William,

It's for the reasons you state below that I early on encouraged everyone to
agree on terms and definitions. We've been bandying about the terms sender,
submitter, receiver, etc., without any clear, unambiguous agreement on the
definition of each of these terms....and not just in the context of a claim
transaction, but across the entire scope of HIPAA transactions - and beyond.

In each of the HIPAA IG's there are terms, such as information receiver,
information source, sender, submitter, patient, subscriber, dependent,
member, and so on that have somewhat different definitions. And what about
the term intermediary? It too has different meanings depending on the
viewpoint of the user and the context. Is an intermediary a clearinghouse, a
TPA, a repricer, a billing service....what?

Unambigous and standard semantics are essential.

Rachel Foerster
Rachel Foerster & Associates, Ltd.
Phone: 847-872-8070


-----Original Message-----
From: William J. Kammerer [mailto:[EMAIL PROTECTED]]
Sent: Friday, January 25, 2002 3:53 PM
To: WEDi/SNIP ID & Routing
Subject: Re: Transactions with mult. senders and mult. receivers


Bob's description of the 837 with respect to multiple providers and
payers has been fascinating, and there's no doubt it helps us to
understand what really goes on out there.  And like Chris, someday I'd
like to find out why things are done this way within the confines of a
particular intermediary.

But I differ with Chris: I don't think this is a problem of routing.
It's important to remember that for any one X12 interchange, there's
only *one* sender (or submitter) and *one* receiver - regardless of the
number of payers or providers whose "stuff" is embedded in a single 837.
To get some boundary on definitions, is it safe to say that the sender
is definitely the guy who creates the ISA?  What can we say about the
receiver?

I would submit that our job is only concerned with the identification of
the trading partners (who may be clearinghouses, billing services,
repricers, etc. - not just providers or payers) at the ISA level, and
the issues of routing - what's needed to be known in order get the
interchange from here to there.

What any intermediary - such as a clearinghouse - does with the enclosed
transactions (and functional groups) is simply none of our business -
project scope-wise.
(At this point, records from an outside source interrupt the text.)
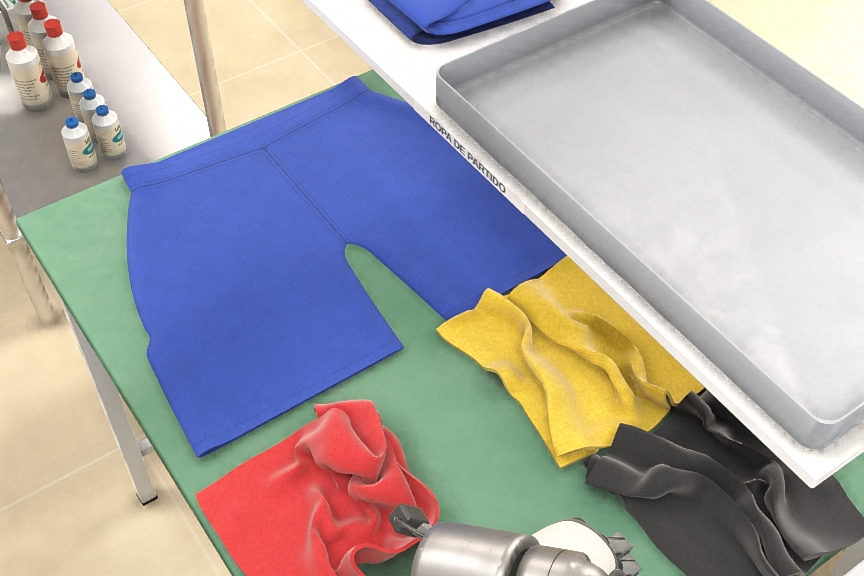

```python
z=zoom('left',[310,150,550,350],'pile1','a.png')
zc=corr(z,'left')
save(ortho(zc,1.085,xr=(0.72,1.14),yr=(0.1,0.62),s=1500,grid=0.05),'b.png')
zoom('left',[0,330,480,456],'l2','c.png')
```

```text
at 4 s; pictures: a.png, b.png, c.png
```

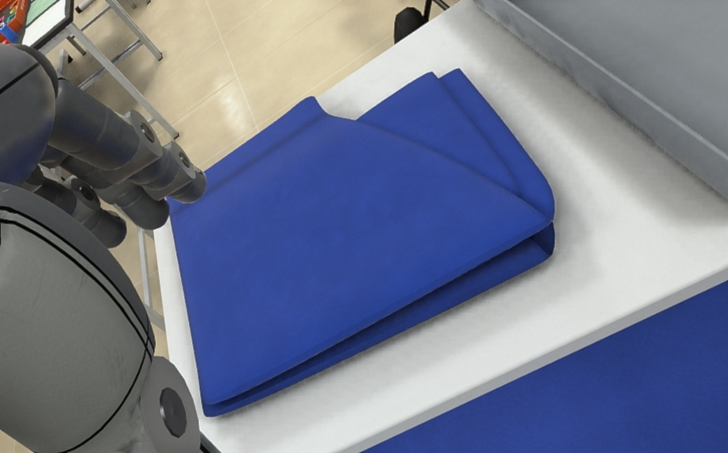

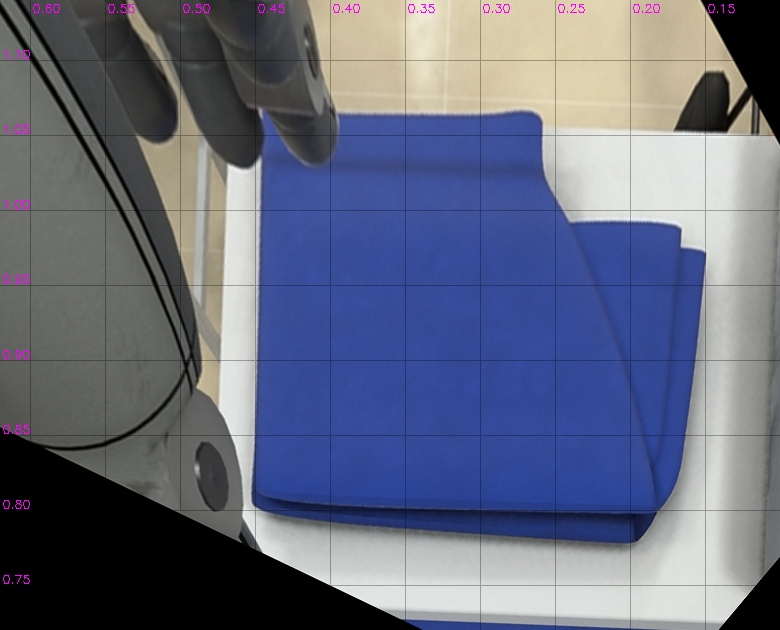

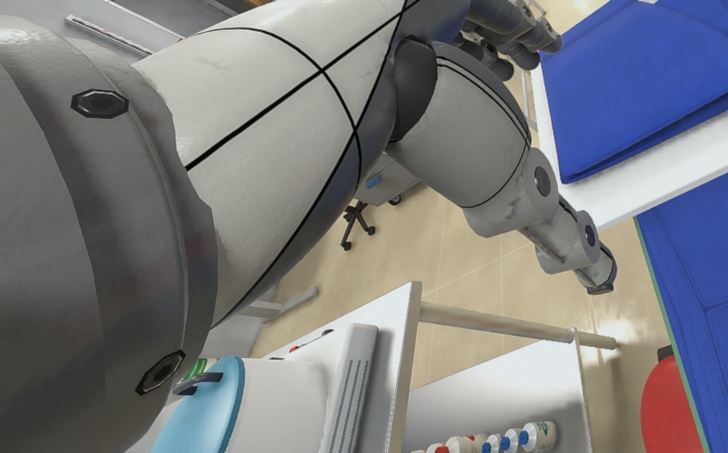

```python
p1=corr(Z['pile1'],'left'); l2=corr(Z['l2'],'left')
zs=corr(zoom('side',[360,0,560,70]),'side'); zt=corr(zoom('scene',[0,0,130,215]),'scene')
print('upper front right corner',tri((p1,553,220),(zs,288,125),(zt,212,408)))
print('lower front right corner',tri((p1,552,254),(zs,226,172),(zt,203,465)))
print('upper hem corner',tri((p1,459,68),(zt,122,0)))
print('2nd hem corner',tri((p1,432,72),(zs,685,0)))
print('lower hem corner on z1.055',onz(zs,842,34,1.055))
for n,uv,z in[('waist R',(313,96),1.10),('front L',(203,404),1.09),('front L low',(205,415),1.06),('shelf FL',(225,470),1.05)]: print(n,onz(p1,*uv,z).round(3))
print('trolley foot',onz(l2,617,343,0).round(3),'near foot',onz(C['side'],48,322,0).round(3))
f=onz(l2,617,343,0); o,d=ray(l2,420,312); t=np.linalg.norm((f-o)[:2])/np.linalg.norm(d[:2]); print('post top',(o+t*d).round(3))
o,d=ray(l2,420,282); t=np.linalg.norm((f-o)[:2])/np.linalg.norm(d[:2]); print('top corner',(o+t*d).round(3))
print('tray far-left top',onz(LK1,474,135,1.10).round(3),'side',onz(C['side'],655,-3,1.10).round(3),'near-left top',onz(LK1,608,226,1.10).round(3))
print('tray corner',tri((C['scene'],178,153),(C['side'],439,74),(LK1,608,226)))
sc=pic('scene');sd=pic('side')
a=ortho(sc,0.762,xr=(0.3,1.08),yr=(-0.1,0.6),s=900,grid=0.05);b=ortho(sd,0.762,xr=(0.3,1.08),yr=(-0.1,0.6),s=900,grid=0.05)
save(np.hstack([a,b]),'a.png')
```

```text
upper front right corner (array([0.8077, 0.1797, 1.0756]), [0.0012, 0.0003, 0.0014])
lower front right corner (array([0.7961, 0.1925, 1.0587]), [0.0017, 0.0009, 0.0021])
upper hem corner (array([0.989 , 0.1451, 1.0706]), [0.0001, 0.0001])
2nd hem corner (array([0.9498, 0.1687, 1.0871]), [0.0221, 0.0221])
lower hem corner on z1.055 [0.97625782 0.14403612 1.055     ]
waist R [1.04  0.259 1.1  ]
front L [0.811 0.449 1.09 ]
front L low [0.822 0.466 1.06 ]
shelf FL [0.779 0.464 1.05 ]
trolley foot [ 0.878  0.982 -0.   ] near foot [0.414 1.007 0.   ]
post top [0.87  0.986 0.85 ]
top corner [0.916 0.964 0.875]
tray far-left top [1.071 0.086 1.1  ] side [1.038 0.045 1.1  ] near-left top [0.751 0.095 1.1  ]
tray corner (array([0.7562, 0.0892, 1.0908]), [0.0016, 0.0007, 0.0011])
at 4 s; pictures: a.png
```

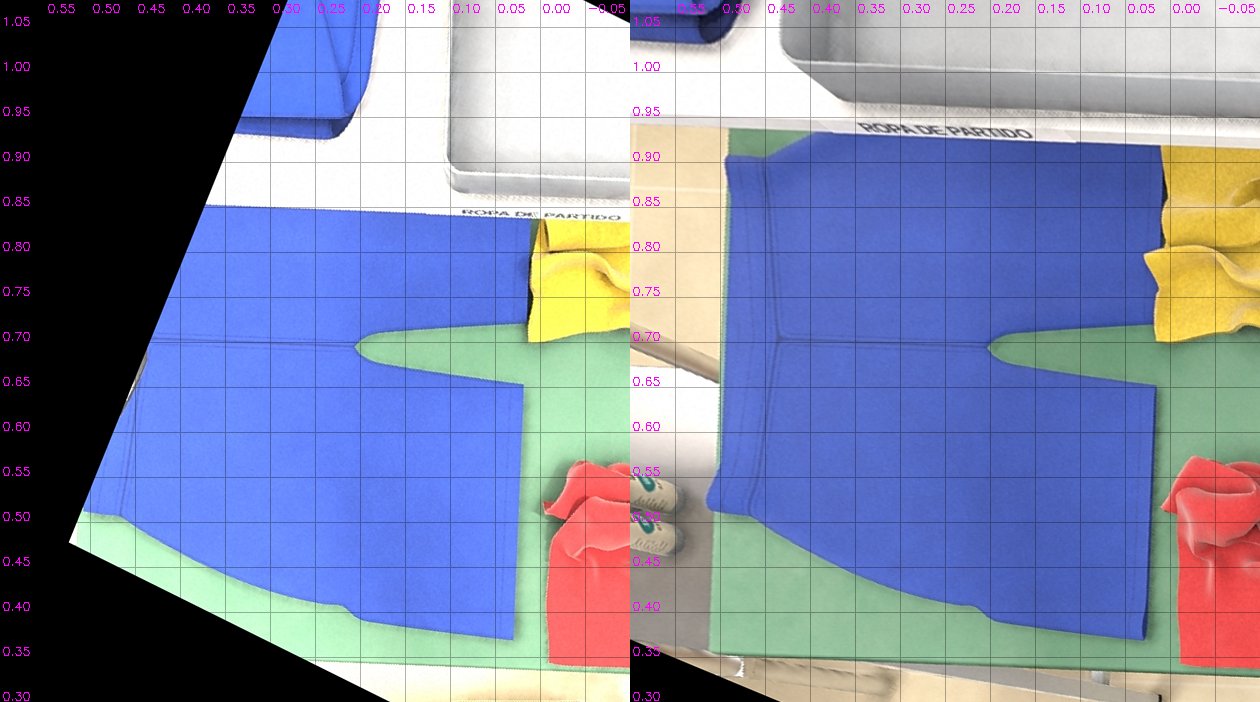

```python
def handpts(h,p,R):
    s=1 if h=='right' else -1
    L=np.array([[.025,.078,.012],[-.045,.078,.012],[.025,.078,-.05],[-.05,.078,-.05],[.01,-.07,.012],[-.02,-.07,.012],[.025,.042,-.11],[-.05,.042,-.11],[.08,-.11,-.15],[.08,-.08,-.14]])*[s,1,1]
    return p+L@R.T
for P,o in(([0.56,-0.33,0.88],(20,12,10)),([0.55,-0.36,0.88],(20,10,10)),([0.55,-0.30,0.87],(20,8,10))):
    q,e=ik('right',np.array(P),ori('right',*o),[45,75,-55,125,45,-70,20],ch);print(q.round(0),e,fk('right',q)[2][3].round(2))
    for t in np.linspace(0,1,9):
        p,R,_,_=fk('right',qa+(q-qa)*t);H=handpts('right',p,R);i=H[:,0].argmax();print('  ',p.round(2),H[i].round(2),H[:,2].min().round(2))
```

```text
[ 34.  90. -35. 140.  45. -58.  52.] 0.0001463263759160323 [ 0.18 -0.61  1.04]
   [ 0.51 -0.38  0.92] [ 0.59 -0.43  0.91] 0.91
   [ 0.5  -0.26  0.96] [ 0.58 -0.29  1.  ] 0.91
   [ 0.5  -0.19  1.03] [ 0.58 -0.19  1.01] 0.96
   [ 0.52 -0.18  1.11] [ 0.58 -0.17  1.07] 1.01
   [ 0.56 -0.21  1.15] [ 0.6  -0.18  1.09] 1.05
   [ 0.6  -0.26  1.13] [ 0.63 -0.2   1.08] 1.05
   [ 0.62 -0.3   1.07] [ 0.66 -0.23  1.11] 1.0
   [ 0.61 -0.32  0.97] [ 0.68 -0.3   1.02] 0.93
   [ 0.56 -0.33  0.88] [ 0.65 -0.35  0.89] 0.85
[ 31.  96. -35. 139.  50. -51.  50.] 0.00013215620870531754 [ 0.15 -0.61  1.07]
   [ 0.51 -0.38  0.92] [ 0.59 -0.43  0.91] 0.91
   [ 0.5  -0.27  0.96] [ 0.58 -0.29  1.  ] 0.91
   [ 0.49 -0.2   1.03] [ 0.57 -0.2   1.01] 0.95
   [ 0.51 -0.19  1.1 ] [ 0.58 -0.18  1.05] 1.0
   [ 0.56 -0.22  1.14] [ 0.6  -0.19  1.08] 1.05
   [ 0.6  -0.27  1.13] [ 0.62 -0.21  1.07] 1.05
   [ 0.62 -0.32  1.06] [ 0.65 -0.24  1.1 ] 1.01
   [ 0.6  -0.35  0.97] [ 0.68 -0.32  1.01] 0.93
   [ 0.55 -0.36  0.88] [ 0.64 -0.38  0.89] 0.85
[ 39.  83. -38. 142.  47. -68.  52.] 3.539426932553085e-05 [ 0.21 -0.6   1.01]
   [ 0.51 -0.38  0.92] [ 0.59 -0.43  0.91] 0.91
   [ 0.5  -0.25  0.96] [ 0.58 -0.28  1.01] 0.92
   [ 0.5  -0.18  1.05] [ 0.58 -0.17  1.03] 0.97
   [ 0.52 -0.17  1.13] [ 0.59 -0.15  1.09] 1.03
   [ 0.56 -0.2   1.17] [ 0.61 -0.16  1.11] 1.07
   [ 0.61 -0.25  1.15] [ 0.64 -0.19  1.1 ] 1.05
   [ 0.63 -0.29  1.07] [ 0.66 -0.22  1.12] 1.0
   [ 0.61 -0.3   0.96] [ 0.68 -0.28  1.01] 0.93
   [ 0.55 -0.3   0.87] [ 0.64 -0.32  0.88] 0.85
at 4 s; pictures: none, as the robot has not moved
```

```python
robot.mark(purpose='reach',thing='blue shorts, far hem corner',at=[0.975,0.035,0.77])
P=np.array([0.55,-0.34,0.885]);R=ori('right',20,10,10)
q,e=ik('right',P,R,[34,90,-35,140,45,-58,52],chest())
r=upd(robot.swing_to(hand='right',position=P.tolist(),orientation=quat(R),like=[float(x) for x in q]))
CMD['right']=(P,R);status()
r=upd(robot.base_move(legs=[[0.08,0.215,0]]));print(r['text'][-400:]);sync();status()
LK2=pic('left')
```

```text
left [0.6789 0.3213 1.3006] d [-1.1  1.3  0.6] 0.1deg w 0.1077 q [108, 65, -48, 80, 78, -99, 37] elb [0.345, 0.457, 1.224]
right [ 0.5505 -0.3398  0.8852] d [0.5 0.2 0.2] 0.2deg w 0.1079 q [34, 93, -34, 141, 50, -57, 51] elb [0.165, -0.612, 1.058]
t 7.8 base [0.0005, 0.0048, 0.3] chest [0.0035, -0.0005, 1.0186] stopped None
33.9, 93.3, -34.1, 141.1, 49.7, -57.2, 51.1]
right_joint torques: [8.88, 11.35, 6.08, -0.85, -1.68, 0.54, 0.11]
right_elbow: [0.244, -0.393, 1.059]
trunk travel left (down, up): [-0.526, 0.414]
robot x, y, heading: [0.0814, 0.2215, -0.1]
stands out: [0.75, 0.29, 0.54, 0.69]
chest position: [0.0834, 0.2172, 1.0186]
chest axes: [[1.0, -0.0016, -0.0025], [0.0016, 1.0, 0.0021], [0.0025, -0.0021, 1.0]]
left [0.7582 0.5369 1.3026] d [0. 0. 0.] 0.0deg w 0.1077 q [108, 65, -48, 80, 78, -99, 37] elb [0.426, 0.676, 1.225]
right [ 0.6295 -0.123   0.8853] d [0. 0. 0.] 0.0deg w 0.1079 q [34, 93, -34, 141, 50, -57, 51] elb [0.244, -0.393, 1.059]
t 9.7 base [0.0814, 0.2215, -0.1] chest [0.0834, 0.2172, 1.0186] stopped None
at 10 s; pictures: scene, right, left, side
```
Such a simplifying assumption should assist us in
maintaining focus.

William J. Kammerer
Novannet, LLC.
+1 (614) 487-0320

----- Original Message -----
From: "Christopher J. Feahr, OD" <[EMAIL PROTECTED]>
To: <[EMAIL PROTECTED]>; <[EMAIL PROTECTED]>
Cc: "Joe Fuchs" <[EMAIL PROTECTED]>; "Michael Smith"
<[EMAIL PROTECTED]>; "Ross Hallberg" <[EMAIL PROTECTED]>;
<[EMAIL PROTECTED]>; <[EMAIL PROTECTED]>
Sent: Friday, 25 January, 2002 02:06 PM
Subject: Transactions with mult. senders and mult. receivers


Now I'm really stumped.  Can someone explain the business use-case for a
single 837 transaction set needing to have multiple "senders" and/or
multiple "receivers"?  I assume that Bob was not referring here to
secondary payors, but to real, honest-to-god, multiple addressees for a
single transaction set?

I understand that a single interchange envelope can have many claim
transactions in it, but I always though of that as "many 837s".  And I
also understand that a single interchange can even contain a "functional
group" of many 837s, a "functional group" of 271s, etc.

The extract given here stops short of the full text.